Célébrités .
Les stars du show-business anti-révolution n’ont plus la
faveur du public. Waël Ghoneim, Nawara Negm ou encore Amr
Hamzawi, pour ne citer qu’eux, sont devenus les figures
emblématiques de la nouvelle Egypte qui se construit.
Le grand chambardement
«
Les héros, ce sont les martyrs, ceux qui sont tombés sous
les balles de la police ou des baltaguis. J’ai vu un jeune
homme répéter : Vive l’Egypte, jusqu’à ce qu’il ait rendu
l’âme. Un autre, plus vieux, a perdu un œil. Il s’est avancé
vers les soldats en criant qu’il était prêt à offrir l’autre
œil pour l’Egypte. Moi, j’étais terrifiée, je courais pour
me cacher », dit Asmaa Mahfouz qui refuse d’être considérée
comme une héroïne. Faisant partie des fondateurs du
mouvement du 6 Avril et membre de la Coalition de la
révolution, cette jeune de 26 ans a joué un rôle crucial en
postant, le 18 janvier sur YouTube, la vidéo historique
appelant les Egyptiens à se rendre sur la place Tahrir le 25
janvier. Peu avant, Asmaa s’était rendue sur la place Tahrir
en soldat solitaire et avait houspillé les gens qui
n’osaient pas la rejoindre. Elle implorait les jeunes de ne
pas s’immoler par le feu mais de se lever pour combattre le
régime. Elle disait : « S’il nous reste un peu d’orgueil et
si nous voulons vivre dans la dignité, nous devons aller sur
la place Tahrir le 25 janvier. Moi, j’y serai chaque jour et
je distribuerai des tracts dans la rue. Je ne m’immolerai
pas par le feu. Si les forces de sécurité veulent
m’éliminer, qu’elles le fassent. Si vous estimez être des
hommes, alors rejoignez-moi le 25 janvier. Ne dites pas
qu’il n’y a pas d’espoir. L’espoir disparaît seulement quand
vous dites qu’il n’y a plus d’espoir ». Cet appel, qui est
entré dans l’Histoire, a été l’étincelle qui a propulsé le
mouvement révolutionnaire et a fait tomber le régime
corrompu de Moubarak. Son message a bel et bien été entendu.

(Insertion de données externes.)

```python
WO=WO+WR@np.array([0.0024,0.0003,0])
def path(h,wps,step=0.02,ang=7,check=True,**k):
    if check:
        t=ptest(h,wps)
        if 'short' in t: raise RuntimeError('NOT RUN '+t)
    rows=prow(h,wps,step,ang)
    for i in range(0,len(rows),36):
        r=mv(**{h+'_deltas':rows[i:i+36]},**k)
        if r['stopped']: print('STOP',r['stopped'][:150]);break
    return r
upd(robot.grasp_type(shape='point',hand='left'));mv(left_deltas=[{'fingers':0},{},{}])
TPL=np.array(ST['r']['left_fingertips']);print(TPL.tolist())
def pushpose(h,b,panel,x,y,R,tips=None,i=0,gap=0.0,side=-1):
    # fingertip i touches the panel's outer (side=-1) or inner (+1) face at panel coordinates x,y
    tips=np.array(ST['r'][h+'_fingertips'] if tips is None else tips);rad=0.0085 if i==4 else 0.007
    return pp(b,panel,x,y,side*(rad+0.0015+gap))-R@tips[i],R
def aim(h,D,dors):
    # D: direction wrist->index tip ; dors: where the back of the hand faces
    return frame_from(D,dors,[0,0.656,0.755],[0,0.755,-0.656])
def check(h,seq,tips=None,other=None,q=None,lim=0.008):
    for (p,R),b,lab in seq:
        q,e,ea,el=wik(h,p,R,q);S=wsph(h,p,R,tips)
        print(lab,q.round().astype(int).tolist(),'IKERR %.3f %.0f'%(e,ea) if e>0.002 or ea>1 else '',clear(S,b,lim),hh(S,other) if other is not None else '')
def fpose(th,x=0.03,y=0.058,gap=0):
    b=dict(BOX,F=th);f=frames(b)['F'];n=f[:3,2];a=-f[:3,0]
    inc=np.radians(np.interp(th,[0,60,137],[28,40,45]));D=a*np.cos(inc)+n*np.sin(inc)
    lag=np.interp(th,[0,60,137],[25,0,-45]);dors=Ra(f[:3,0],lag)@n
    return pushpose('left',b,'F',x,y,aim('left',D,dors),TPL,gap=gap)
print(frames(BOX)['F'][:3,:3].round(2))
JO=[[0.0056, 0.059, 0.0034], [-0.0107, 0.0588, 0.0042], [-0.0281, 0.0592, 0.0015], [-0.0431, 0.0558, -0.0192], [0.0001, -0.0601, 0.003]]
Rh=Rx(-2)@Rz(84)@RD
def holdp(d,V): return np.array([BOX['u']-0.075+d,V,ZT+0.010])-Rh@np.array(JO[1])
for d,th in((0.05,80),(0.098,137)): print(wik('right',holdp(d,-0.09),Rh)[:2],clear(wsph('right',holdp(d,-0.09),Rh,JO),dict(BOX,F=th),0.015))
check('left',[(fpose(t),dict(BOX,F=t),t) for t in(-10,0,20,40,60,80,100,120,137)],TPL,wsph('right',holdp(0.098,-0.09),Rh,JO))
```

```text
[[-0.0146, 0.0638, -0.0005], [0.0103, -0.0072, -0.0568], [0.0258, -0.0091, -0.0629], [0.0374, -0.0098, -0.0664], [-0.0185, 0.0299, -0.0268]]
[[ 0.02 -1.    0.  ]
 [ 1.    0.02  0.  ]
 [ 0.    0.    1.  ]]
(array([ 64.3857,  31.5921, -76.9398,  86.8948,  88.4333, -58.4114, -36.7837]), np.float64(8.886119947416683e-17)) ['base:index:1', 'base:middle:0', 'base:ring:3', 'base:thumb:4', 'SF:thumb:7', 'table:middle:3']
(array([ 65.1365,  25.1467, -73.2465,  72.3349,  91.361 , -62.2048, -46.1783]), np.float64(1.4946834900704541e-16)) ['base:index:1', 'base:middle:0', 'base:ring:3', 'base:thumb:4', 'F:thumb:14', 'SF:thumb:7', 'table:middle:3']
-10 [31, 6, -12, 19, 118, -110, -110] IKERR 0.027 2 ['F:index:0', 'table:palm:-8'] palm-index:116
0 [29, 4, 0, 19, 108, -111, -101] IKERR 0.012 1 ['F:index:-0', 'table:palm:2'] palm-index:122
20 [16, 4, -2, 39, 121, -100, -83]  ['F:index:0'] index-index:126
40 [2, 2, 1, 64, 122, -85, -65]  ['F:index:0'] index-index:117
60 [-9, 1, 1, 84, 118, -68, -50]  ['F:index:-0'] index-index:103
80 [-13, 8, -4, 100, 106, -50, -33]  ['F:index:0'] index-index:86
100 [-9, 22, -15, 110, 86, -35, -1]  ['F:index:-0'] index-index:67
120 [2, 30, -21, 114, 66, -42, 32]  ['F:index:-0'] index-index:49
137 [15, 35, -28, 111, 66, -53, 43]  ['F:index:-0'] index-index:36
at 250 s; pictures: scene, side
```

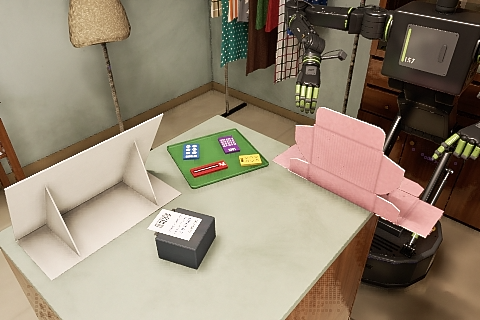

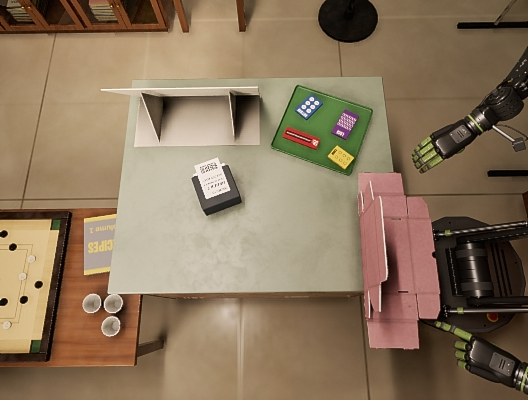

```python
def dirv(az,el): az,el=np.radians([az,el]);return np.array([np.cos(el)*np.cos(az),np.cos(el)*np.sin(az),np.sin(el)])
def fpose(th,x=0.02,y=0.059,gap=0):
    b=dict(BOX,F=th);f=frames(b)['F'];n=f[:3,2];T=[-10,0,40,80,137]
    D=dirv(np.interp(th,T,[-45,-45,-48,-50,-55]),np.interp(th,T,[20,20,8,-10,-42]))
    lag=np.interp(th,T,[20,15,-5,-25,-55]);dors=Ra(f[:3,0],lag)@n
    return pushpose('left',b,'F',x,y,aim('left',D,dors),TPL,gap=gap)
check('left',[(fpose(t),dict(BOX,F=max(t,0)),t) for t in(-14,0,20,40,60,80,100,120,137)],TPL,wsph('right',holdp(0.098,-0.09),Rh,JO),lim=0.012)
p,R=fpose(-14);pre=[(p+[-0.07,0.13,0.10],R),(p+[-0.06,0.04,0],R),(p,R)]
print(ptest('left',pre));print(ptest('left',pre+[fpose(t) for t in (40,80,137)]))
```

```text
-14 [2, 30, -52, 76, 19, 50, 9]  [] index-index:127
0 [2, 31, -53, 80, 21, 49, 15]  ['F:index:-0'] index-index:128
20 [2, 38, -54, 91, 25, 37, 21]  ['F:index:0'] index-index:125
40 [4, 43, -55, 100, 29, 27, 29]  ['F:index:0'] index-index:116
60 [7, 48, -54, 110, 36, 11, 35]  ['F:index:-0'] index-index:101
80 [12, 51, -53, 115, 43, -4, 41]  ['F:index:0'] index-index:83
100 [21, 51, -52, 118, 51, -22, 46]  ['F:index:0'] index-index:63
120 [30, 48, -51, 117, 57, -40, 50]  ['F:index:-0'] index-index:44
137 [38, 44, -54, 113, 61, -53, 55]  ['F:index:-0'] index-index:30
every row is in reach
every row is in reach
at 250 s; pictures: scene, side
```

Hassan, étudiant à la faculté de polytechnique, et des
milliers d’autres internautes l’ont suivie. « Lorsque j’ai
vu sa vidéo implorant les jeunes de ne pas s’immoler par le
feu mais de combattre le régime, j’ai senti que j’étais un
lâche face à l’immense courage et l’audace d’Asmaa. Cette
jeune femme nous a donné une leçon magistrale en matière de
lutte non violente pour la liberté », explique Hassan qui
voit en Asmaa une révolutionnaire, et en même temps une
femme douce et très féminine. Depuis, Hassan s’est lancé
dans la bataille. Il n’a raté aucune manifestation et a
assisté à tous les rassemblements sur Internet.
Mais
si Hassan admire l’activisme d’Asmaa, d’autres comme Samira,
professeur d’anglais, n’acceptent pas l’image que cette
jeune femme se donne d’elle-même, notamment lorsqu’elle se
proclame des instigateurs de la révolution et se comporte
comme la porte-parole du peuple. Samira préfère plutôt
Nawara Negm et Israa Abdel-Fattah, deux autres
organisatrices-clés des manifestations. « J’ai été éblouie
par leur optimisme, leur enthousiasme, leur modestie, leur
intelligence et leur lucidité politique. Elles ne voulaient
pas jouer les héroïnes. Elles font partie des jeunes qui
étaient venus à la place Tahrir pour chercher non pas la
mort, mais la vie en toute dignité. Elles ont subi l’attaque
infâme et violente des malfrats du régime, les prétendus
manifestants pro-Moubarak, cette horde de sauvages qui a
déferlé sur les jeunes militants de la liberté pour les
brûler, pour reprendre les termes d’une starlette de
deuxième rang, Samah Anwar, qui ne supportait pas que des
gamins défient son bien-aimé raïs », dit-elle.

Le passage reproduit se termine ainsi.